The tumour suppressor gene p53 was named after the apparent molecular mass of its protein product. This nomenclature is not ideal as can lead to confusion between proteins that have the same masses. It is even more confusing in the light of the report by Robin Fåhraeus and colleagues on page 462 of this issue that there are two alternative products of the p53 gene, which have relative masses of 53K and 47K, respectively. The authors found that the p53 gene contains two in-frame alternative start codons. Initiation of translation at the internal start codon leads to the synthesis of truncated form of p53, designated p53/47, which lacks the Mdm2-binding site and most of the amino-terminal transactivation domain of full-length p53. Expression of p53/47 does not depend on expression of full-length p53.

Mdm2 is known to regulate p53 levels by targeting p53 for degradation.
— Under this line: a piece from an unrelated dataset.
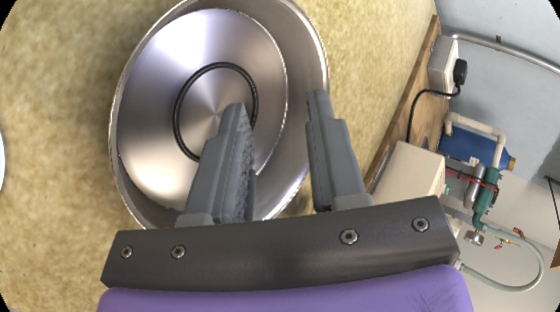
Fåhraeus' team found that, because p53/47 fails to interact with Mdm2, p53 tetramers containing p53/47 are more stable in the presence of Mdm2. The authors also found that Mdm2 regulates p53 levels not only by regulating its degradation, but also by inducing its translation, and that these activities result from two separate functions of Mdm2. Previous studies have shown that Mdm2 interacts with ribosomes and with RNA, observations that provide clues about possible mechanisms for how Mdm2 regulates p53 translation (see Figure).

Credit: Model proposed by R. Fåhraeus

Although Mdm2 also regulates the translation of p53/47, it does not induce its degradation, so Mdm2 expression alters the ratio of p53 to p53/47 (see Figure).

The Fåhraeus lab also found that the profile of genes activated by p53/47 is different from that of the genes activated by p53, presumably because the transactivation domains of the two proteins are different. Indeed, increasing levels of p53/47 relative to p53 leads to reduced expression of p21 but higher expression of Bax, which are two targets of p53 involved in cell-cycle arrest and apoptosis, respectively. So the switch in the relative levels of p53 and p53/47 brought about by Mdm2 could have biological consequences. But the authors did not see any difference in apoptosis, under the conditions they tested, when they expressed wild-type p53 or a mutant that does not allow expression of p53/47, so the physiological role of p53/47 and of Mdm2's function in regulating p53 and p53/47 levels remain to be established.